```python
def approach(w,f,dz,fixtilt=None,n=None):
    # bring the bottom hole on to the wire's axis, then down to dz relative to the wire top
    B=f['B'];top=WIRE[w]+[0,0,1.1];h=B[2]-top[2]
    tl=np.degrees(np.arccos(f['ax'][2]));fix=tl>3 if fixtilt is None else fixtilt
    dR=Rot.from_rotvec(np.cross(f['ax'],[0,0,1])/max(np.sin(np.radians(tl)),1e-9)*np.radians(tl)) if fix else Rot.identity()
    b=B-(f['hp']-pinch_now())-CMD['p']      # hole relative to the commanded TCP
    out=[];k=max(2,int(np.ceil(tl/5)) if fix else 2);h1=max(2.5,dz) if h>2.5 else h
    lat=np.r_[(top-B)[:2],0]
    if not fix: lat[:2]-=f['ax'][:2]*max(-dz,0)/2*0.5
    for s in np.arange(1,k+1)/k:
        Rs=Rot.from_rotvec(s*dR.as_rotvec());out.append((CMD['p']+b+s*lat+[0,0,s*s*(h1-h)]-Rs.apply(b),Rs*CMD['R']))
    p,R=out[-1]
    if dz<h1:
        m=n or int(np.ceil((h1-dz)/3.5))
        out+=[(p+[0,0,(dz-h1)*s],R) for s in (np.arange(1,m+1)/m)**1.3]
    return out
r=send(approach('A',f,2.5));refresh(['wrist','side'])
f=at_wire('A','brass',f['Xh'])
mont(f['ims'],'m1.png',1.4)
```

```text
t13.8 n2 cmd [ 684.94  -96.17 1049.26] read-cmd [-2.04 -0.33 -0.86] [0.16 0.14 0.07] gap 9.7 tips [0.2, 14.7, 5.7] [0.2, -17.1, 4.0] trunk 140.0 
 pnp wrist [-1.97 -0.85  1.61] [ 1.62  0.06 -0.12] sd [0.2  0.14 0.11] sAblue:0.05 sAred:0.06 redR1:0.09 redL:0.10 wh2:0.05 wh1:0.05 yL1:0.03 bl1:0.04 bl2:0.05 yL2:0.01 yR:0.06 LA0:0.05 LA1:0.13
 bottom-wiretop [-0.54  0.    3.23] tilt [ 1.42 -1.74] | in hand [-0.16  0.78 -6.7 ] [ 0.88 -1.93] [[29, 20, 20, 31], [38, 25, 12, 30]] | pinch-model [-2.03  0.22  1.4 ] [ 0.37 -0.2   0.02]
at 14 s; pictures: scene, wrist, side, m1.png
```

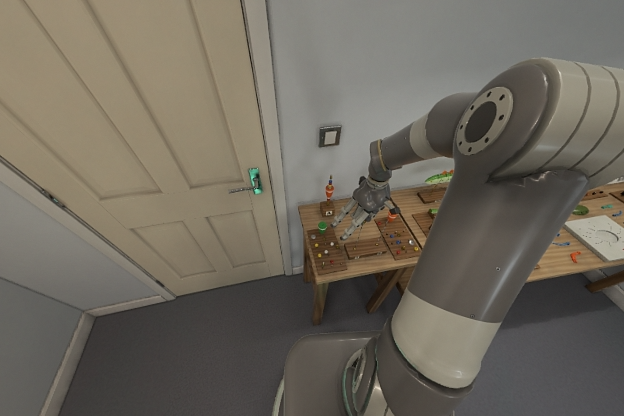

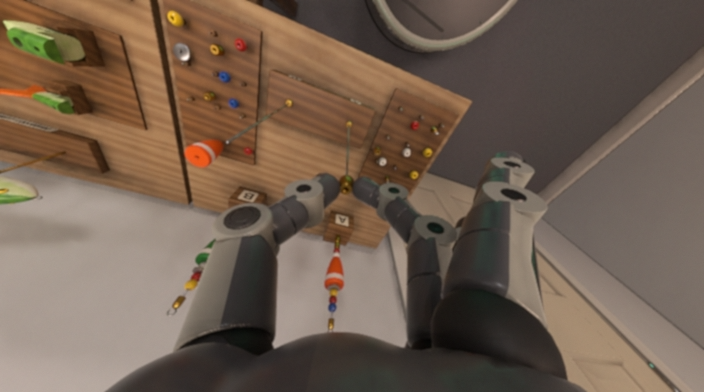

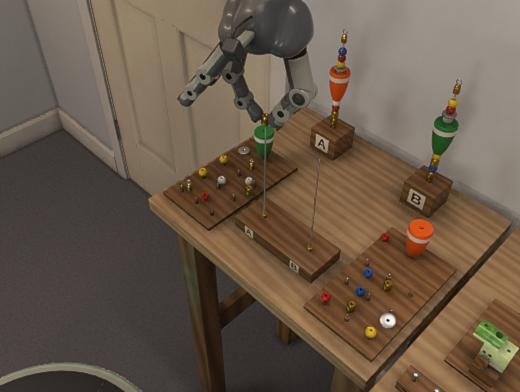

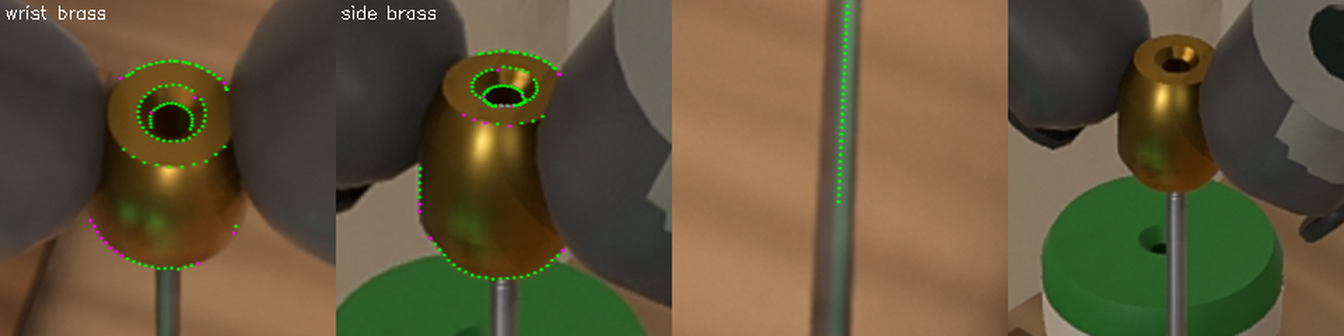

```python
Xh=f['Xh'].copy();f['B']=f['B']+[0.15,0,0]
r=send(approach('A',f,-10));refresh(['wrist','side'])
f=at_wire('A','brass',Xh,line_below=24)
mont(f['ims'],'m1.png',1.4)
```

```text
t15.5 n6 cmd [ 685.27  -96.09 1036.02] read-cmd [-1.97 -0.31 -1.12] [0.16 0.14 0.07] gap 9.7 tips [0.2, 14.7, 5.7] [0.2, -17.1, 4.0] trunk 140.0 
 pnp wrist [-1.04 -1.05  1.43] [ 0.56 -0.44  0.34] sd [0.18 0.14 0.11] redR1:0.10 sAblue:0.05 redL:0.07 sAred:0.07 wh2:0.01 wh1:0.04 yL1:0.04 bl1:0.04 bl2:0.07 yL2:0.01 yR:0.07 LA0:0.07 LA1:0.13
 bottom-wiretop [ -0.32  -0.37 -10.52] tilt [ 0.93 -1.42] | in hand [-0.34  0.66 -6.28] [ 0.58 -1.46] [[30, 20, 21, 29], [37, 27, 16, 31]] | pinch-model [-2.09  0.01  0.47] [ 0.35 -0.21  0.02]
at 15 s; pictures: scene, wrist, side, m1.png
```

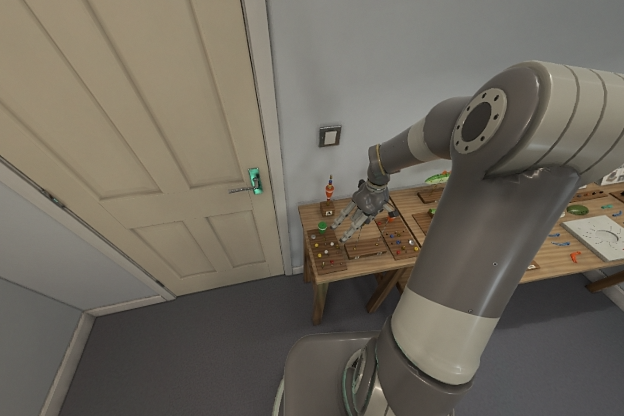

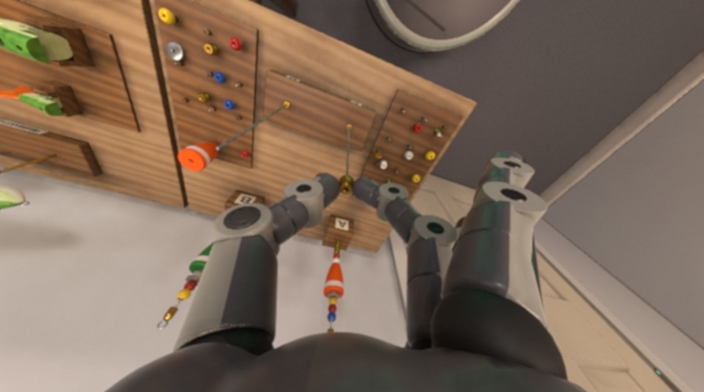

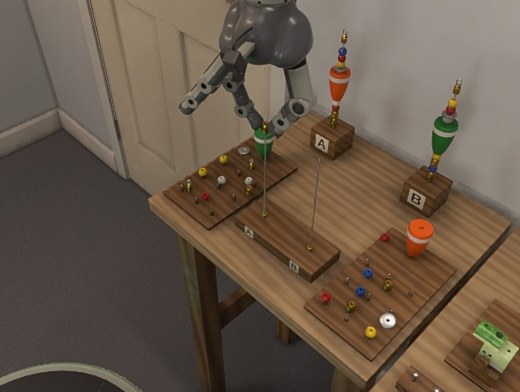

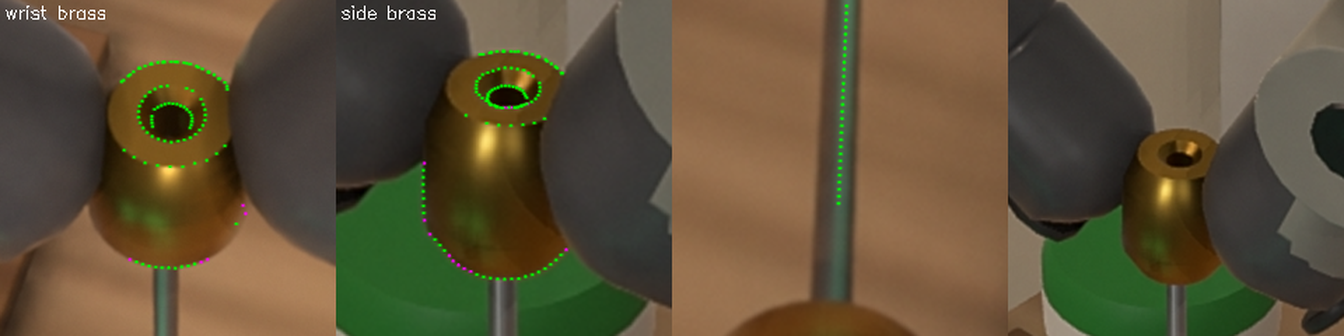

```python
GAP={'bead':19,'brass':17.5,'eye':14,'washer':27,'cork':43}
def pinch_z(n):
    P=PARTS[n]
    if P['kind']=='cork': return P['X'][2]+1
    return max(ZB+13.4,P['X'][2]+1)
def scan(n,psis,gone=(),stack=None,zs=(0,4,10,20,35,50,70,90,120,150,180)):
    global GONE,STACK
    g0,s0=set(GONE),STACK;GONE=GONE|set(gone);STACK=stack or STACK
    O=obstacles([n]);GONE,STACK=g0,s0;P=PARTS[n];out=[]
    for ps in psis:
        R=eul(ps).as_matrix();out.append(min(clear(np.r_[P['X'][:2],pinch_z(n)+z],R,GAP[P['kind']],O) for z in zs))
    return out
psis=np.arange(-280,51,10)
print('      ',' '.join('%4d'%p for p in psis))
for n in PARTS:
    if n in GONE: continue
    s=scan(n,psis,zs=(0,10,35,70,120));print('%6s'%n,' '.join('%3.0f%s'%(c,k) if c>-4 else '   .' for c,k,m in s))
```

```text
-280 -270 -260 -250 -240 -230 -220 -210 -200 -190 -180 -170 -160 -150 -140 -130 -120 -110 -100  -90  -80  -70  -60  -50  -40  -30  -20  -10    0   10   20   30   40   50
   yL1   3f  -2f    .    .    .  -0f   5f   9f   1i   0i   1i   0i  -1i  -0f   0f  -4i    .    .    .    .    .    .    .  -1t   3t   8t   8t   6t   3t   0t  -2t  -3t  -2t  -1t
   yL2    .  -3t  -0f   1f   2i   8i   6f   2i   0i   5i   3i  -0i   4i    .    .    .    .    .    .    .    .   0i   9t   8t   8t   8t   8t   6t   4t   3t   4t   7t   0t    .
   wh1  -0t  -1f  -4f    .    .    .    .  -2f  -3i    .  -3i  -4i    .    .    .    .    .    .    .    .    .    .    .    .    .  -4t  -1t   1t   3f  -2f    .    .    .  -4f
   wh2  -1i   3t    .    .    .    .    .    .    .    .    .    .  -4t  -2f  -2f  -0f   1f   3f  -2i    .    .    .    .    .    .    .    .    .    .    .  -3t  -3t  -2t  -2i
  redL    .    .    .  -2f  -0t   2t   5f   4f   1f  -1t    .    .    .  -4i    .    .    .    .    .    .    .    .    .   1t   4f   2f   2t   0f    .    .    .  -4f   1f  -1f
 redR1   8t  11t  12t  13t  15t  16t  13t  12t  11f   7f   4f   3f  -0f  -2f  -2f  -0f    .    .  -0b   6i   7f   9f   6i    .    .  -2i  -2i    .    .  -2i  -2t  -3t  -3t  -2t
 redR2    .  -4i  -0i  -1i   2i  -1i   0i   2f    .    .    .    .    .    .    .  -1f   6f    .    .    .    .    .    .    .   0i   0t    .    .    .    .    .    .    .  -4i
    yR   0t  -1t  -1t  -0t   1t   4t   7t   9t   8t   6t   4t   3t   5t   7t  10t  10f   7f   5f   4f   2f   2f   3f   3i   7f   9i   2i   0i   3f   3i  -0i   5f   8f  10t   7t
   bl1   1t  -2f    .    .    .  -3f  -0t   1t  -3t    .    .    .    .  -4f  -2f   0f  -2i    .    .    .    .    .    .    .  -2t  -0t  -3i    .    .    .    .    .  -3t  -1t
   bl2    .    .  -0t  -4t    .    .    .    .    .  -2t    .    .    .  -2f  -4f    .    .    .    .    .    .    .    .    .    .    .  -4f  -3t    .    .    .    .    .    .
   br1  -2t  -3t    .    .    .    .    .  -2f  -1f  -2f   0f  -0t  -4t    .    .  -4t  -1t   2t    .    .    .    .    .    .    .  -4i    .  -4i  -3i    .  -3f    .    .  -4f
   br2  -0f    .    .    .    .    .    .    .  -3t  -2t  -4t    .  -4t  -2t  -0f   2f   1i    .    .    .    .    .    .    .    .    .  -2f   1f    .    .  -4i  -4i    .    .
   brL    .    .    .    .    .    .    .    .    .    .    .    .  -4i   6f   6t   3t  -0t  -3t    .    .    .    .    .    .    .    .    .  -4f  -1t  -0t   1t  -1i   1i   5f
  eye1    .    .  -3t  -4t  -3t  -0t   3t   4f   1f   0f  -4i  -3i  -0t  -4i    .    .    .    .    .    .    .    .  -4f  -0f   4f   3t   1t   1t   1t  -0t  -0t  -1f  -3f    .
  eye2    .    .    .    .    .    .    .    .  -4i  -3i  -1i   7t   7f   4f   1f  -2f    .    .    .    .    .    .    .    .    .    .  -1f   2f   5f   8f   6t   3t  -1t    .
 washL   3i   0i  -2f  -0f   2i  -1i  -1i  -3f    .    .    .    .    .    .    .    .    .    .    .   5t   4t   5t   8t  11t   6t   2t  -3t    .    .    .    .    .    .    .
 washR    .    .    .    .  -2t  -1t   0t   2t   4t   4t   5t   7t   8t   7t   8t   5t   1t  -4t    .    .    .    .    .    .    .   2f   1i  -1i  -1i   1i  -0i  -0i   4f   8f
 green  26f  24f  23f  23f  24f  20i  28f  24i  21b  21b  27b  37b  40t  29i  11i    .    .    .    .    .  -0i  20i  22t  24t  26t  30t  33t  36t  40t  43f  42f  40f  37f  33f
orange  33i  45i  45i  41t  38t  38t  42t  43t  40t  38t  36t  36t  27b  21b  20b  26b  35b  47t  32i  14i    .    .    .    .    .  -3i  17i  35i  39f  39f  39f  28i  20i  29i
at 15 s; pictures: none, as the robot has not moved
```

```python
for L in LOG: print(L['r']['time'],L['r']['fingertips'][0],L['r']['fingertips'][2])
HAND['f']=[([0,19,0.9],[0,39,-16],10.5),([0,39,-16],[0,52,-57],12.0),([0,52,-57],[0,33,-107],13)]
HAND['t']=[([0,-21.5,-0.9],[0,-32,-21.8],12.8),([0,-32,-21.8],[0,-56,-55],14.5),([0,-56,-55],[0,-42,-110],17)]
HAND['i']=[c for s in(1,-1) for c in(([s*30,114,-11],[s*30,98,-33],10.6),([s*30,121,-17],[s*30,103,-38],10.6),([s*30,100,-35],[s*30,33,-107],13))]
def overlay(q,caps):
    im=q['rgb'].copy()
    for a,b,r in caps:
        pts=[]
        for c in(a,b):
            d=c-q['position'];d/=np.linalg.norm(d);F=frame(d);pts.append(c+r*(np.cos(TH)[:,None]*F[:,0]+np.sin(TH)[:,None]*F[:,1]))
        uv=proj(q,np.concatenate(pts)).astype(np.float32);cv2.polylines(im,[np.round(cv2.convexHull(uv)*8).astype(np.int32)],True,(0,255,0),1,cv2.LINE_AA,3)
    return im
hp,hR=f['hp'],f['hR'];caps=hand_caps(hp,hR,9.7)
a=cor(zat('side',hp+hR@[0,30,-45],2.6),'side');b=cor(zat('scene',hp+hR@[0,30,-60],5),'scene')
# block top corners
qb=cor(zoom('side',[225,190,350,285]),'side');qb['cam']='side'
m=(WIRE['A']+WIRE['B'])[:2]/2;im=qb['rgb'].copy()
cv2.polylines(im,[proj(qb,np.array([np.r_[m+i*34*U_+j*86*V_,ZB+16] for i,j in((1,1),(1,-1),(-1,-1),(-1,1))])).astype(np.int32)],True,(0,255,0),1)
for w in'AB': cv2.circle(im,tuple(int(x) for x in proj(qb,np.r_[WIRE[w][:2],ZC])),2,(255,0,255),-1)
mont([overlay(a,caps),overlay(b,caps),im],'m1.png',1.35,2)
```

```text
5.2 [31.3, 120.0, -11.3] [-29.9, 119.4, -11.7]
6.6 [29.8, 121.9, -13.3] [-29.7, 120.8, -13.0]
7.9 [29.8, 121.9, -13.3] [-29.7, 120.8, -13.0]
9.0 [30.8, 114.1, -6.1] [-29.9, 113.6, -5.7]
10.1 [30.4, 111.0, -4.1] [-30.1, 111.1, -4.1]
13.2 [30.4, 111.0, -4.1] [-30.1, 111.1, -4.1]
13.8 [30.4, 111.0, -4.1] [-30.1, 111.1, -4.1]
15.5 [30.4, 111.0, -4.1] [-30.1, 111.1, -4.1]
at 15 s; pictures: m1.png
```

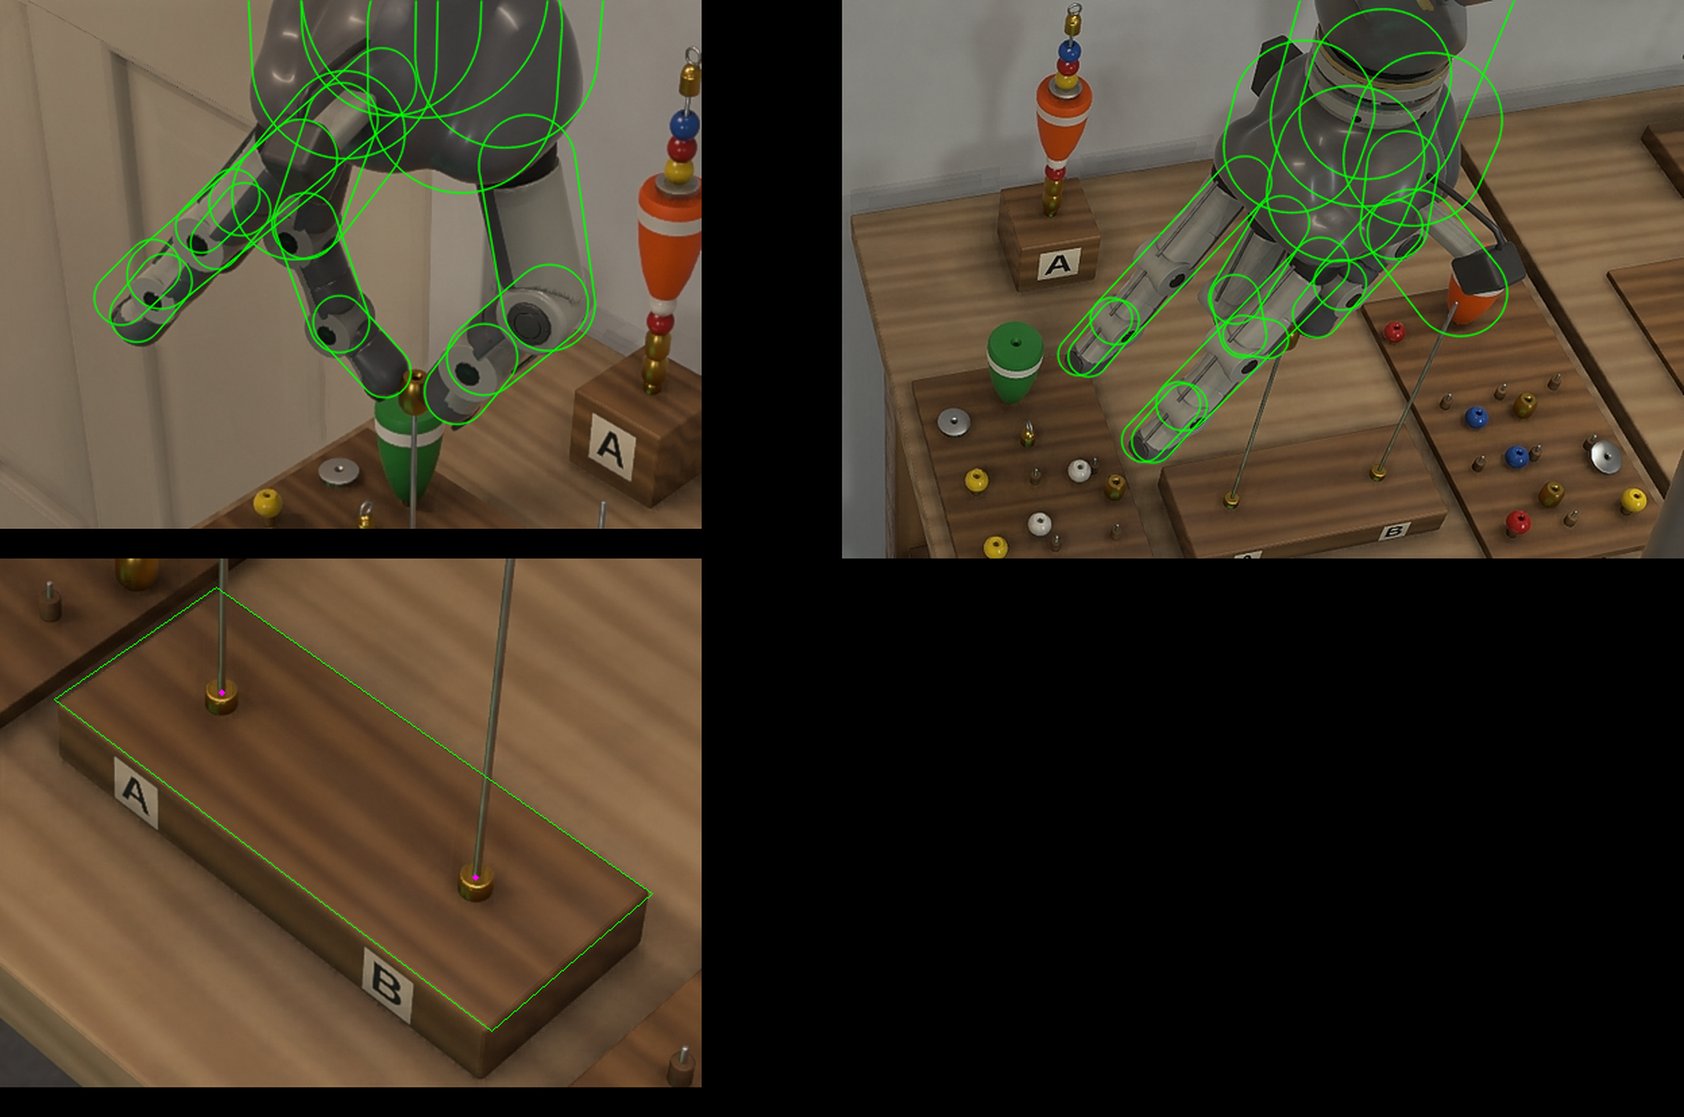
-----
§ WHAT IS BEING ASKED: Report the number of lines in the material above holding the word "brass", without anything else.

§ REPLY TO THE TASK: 3